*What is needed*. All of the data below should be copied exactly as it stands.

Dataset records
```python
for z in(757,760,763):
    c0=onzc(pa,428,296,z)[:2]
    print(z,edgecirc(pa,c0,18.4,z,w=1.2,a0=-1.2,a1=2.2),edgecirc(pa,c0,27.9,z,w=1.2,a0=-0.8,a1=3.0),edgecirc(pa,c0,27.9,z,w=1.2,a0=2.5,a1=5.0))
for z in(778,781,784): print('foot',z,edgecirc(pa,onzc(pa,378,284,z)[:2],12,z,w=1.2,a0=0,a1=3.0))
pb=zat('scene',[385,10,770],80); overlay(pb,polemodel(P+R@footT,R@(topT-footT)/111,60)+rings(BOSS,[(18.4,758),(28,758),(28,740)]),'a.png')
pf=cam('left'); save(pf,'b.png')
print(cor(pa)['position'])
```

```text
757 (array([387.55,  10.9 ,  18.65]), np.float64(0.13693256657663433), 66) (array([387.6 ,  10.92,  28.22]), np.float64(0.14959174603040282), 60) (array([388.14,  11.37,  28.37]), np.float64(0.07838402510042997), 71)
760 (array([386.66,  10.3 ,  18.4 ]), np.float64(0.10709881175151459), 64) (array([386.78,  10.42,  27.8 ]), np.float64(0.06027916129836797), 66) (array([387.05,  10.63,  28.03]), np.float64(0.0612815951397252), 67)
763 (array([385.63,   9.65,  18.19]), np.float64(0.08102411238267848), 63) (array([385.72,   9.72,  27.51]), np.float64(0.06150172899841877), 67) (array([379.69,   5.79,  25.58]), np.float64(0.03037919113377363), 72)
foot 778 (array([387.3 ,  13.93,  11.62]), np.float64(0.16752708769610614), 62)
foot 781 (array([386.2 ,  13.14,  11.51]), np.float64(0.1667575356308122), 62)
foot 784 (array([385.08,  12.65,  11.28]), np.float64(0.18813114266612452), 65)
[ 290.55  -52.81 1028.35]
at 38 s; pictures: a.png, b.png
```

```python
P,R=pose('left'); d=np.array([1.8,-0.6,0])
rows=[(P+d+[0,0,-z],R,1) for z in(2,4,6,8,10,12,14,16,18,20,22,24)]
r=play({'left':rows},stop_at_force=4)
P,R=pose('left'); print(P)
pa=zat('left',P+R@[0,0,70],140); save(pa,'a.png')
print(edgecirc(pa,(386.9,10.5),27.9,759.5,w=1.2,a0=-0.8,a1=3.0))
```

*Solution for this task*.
```python
for z in(757,760,763):
    c0=onzc(pa,428,296,z)[:2]
    print(z,edgecirc(pa,c0,18.4,z,w=1.2,a0=-1.2,a1=2.2),edgecirc(pa,c0,27.9,z,w=1.2,a0=-0.8,a1=3.0),edgecirc(pa,c0,27.9,z,w=1.2,a0=2.5,a1=5.0))
for z in(778,781,784): print('foot',z,edgecirc(pa,onzc(pa,378,284,z)[:2],12,z,w=1.2,a0=0,a1=3.0))
pb=zat('scene',[385,10,770],80); overlay(pb,polemodel(P+R@footT,R@(topT-footT)/111,60)+rings(BOSS,[(18.4,758),(28,758),(28,740)]),'a.png')
pf=cam('left'); save(pf,'b.png')
print(cor(pa)['position'])
```

```text
757 (array([387.55,  10.9 ,  18.65]), np.float64(0.13693256657663433), 66) (array([387.6 ,  10.92,  28.22]), np.float64(0.14959174603040282), 60) (array([388.14,  11.37,  28.37]), np.float64(0.07838402510042997), 71)
760 (array([386.66,  10.3 ,  18.4 ]), np.float64(0.10709881175151459), 64) (array([386.78,  10.42,  27.8 ]), np.float64(0.06027916129836797), 66) (array([387.05,  10.63,  28.03]), np.float64(0.0612815951397252), 67)
763 (array([385.63,   9.65,  18.19]), np.float64(0.08102411238267848), 63) (array([385.72,   9.72,  27.51]), np.float64(0.06150172899841877), 67) (array([379.69,   5.79,  25.58]), np.float64(0.03037919113377363), 72)
foot 778 (array([387.3 ,  13.93,  11.62]), np.float64(0.16752708769610614), 62)
foot 781 (array([386.2 ,  13.14,  11.51]), np.float64(0.1667575356308122), 62)
foot 784 (array([385.08,  12.65,  11.28]), np.float64(0.18813114266612452), 65)
[ 290.55  -52.81 1028.35]
at 38 s; pictures: a.png, b.png
```

```python
P,R=pose('left'); d=np.array([1.8,-0.6,0])
rows=[(P+d+[0,0,-z],R,1) for z in(2,4,6,8,10,12,14,16,18,20,22,24)]
r=play({'left':rows},stop_at_force=4)
P,R=pose('left'); print(P)
pa=zat('left',P+R@[0,0,70],140); save(pa,'a.png')
print(edgecirc(pa,(386.9,10.5),27.9,759.5,w=1.2,a0=-0.8,a1=3.0))
```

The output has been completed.